PGSS Equity Commissioner Emil Briones also acknowledged the importance of a survivor-focused approach to handling disclosures.
“Embedded in my work as Equity Commissioner is continuously striving to have a nuanced understanding of the power dynamics and social relations embedded in the activities of PGSS and by extension McGill,” Briones wrote in an email to the Tribune. “To be survivor-centered […] is fundamental in doing equity and anti-oppression work. And to be survivor-centered is to honour [the survivor’s] disclosure, treat it with discretion, and follow their lead.”
The forthcoming SSMU Gendered and Sexualized Violence Policy and the National Our Turn Action Plan both recognize the importance of maintaining the safety of those who disclose. Our Turn’s Action Plan is a commitment from 20 student unions, including SSMU, to implement a strategy to address rape culture on university campuses. In liaising with Our Turn, SSMU VP External Connor Spencer recommended that the Action Plan include a section on disclosures.
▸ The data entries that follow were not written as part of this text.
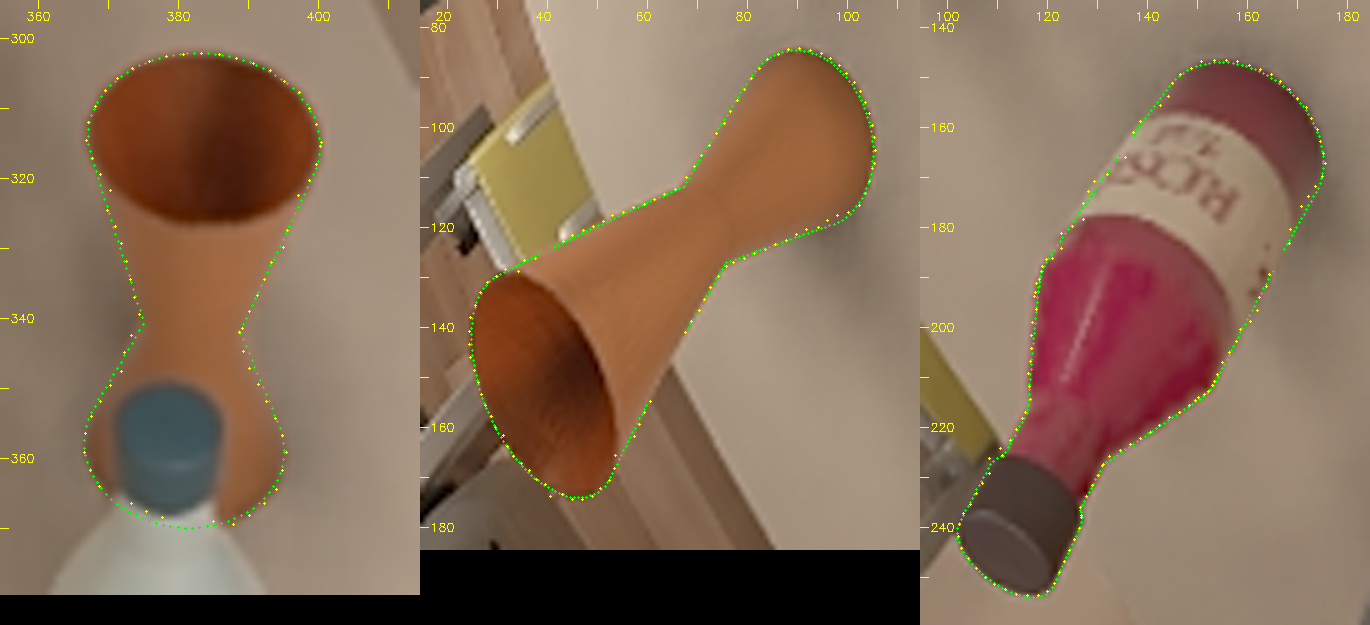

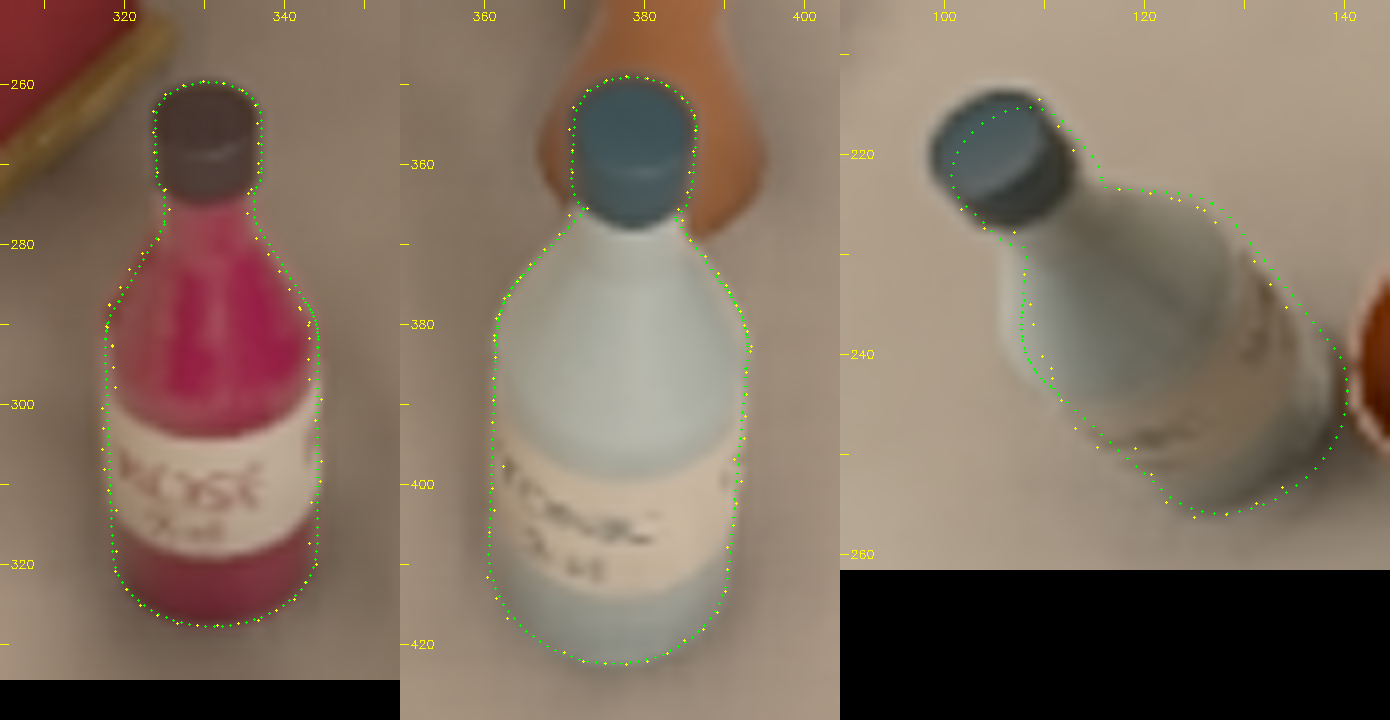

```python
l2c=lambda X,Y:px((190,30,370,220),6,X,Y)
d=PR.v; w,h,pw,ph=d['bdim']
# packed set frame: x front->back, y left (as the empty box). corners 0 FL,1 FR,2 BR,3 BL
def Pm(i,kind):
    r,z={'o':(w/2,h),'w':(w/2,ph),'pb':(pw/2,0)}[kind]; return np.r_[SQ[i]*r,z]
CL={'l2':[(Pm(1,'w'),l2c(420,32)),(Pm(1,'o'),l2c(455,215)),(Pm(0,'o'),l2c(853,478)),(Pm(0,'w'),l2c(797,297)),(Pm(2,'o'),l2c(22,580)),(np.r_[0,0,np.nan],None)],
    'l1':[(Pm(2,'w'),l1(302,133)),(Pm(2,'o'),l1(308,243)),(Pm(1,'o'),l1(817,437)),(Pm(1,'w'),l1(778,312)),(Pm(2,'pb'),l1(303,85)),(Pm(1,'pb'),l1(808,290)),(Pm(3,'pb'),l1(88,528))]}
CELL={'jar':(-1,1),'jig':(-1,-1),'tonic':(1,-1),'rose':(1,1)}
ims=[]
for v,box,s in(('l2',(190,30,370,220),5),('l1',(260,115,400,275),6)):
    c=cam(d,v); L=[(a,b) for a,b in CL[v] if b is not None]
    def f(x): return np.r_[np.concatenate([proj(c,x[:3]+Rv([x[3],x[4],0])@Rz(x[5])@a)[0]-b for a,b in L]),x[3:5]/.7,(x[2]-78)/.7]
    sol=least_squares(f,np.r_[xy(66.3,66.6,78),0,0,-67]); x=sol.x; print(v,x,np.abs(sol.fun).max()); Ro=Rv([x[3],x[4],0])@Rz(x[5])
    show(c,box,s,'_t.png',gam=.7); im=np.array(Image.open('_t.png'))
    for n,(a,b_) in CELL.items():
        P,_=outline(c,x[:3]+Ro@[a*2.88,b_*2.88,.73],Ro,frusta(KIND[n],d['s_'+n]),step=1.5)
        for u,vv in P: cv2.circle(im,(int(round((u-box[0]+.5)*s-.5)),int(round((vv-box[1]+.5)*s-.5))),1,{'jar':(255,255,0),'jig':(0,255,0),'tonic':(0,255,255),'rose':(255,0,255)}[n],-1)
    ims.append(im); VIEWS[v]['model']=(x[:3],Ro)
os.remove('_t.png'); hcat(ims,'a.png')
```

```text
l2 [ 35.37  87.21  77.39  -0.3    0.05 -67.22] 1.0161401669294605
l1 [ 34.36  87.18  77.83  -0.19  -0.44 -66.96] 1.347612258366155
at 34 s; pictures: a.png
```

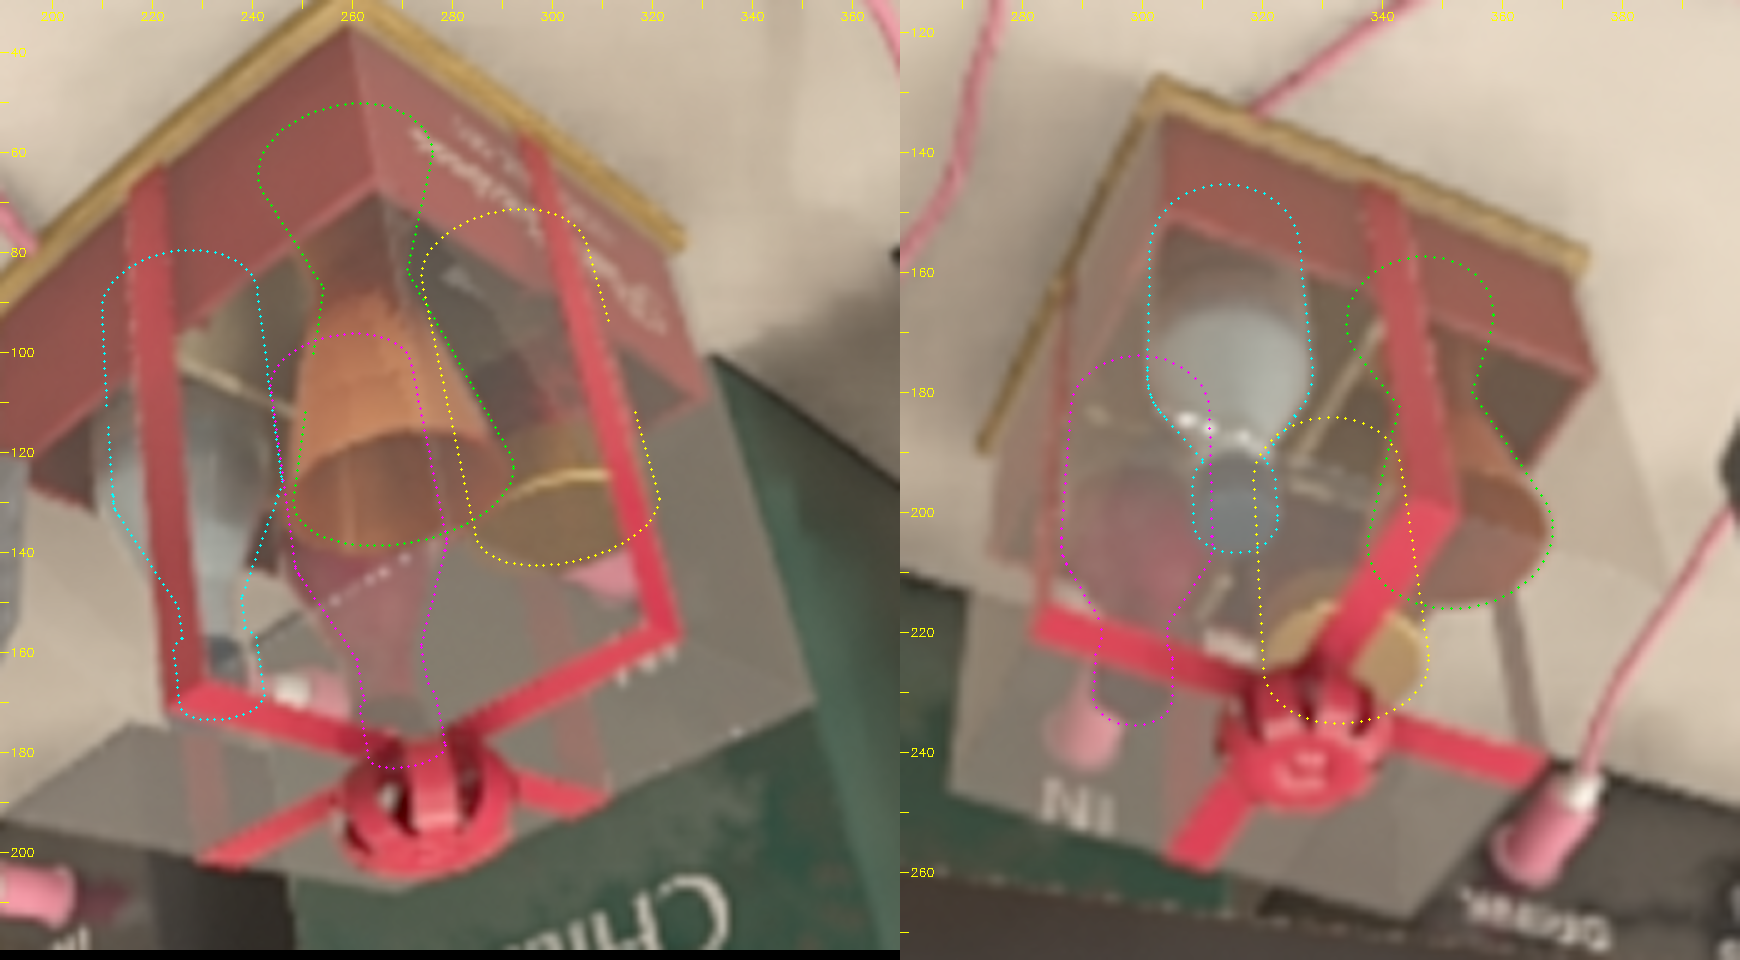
“[Safe disclosures] fit into the larger discourse of what […] pro-survivor policy work looks like […] and that was my personal contribution to Our Turn. I asked them to add that,” Spencer said. “Often, what stops people from coming forward is the worry of ‘Oh an article is going to get put out,’ and deal with everyone knowing and not being able to deal with [reporting] quietly.”
SSMU President Muna Tojiboeva agrees that a policy that addresses safe disclosures is essential to fostering positive relations with the student body.
“I think that a [safe disclosure policy] is a very important step moving forward,” Tojiboeva said. “If students don’t feel safe disclosing, that’s reflective of the relationship between SSMU and students.”